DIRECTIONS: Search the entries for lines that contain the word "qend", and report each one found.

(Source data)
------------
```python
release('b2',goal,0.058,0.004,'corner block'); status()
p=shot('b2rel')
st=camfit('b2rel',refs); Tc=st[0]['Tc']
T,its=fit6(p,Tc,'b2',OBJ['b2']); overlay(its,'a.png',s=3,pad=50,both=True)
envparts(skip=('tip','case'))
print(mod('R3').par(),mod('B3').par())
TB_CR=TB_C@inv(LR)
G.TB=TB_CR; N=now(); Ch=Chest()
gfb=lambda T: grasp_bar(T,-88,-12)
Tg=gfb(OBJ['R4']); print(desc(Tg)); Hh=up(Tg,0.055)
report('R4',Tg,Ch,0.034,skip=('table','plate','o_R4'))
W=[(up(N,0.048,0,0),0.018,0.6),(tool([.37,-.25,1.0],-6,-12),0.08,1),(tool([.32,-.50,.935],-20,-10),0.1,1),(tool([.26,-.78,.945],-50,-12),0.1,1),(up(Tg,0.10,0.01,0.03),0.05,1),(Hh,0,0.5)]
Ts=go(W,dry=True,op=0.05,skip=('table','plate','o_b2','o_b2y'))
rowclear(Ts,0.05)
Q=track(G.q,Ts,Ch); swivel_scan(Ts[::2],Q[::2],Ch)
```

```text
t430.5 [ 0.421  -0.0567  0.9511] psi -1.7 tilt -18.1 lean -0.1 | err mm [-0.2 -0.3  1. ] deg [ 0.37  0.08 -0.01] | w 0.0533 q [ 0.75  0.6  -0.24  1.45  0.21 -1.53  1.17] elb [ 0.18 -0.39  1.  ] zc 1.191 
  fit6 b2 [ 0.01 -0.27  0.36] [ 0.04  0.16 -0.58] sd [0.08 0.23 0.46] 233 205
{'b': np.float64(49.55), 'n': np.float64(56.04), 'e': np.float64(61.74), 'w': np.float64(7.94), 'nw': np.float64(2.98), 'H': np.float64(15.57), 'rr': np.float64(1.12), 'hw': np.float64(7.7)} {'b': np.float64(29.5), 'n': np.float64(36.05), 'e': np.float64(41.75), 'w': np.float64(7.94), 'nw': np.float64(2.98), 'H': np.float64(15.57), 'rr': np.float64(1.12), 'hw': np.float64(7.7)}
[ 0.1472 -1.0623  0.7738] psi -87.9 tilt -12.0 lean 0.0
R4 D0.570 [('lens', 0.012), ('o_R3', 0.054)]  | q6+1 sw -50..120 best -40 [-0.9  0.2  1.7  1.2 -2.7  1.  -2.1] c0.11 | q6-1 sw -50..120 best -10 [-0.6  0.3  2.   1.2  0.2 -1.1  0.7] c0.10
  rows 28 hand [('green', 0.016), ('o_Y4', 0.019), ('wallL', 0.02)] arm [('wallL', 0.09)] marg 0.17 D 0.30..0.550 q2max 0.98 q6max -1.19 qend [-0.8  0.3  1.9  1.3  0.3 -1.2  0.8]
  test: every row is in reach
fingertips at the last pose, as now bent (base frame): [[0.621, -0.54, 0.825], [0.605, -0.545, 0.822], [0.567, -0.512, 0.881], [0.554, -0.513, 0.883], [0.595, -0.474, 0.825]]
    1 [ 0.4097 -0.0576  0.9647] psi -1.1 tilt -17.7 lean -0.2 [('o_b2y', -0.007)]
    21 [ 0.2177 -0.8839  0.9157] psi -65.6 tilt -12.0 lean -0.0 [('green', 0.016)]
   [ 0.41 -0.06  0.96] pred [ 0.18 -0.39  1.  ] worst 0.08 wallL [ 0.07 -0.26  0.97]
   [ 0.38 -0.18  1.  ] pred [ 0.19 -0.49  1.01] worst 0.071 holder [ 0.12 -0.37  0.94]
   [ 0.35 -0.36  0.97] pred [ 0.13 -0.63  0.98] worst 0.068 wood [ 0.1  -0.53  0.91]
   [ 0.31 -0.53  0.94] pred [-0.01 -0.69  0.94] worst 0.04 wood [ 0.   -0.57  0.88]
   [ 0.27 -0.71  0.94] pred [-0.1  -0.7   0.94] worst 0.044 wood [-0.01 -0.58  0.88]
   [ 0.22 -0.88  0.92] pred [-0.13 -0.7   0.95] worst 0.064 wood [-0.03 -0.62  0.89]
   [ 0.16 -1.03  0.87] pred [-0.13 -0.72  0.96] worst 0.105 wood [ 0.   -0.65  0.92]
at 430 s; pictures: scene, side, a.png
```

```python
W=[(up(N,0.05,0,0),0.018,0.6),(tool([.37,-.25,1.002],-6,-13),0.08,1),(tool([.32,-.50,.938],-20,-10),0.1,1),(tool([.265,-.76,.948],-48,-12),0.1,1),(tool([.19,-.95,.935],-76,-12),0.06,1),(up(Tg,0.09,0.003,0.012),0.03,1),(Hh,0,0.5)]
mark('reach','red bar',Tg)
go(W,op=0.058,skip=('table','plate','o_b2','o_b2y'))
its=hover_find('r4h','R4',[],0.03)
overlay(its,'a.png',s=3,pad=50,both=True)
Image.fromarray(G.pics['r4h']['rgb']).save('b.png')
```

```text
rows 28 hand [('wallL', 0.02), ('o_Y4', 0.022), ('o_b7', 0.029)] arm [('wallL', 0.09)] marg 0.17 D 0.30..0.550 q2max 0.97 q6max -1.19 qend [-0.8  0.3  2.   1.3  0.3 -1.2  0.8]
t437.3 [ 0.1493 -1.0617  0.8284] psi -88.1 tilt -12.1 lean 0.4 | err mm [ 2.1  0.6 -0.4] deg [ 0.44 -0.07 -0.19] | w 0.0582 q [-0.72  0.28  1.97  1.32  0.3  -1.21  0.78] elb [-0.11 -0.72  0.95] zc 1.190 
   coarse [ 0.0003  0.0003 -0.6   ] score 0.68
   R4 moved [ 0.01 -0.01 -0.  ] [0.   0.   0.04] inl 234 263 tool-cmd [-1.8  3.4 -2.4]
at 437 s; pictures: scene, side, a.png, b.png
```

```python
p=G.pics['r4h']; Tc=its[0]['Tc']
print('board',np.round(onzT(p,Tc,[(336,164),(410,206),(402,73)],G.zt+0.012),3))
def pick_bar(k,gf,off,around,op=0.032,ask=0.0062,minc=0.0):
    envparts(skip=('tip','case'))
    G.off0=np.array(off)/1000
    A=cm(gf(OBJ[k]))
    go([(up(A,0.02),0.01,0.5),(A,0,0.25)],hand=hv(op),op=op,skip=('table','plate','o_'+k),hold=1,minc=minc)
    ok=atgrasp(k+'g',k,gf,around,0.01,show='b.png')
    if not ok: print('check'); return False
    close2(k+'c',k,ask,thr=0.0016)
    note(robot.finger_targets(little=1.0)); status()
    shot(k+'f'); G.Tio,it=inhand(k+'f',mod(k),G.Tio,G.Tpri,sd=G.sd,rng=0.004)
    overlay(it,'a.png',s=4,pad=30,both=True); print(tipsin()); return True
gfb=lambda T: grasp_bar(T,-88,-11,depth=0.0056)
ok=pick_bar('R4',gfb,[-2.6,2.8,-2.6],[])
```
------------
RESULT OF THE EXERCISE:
  rows 28 hand [('green', 0.016), ('o_Y4', 0.019), ('wallL', 0.02)] arm [('wallL', 0.09)] marg 0.17 D 0.30..0.550 q2max 0.98 q6max -1.19 qend [-0.8  0.3  1.9  1.3  0.3 -1.2  0.8]
rows 28 hand [('wallL', 0.02), ('o_Y4', 0.022), ('o_b7', 0.029)] arm [('wallL', 0.09)] marg 0.17 D 0.30..0.550 q2max 0.97 q6max -1.19 qend [-0.8  0.3  2.   1.3  0.3 -1.2  0.8]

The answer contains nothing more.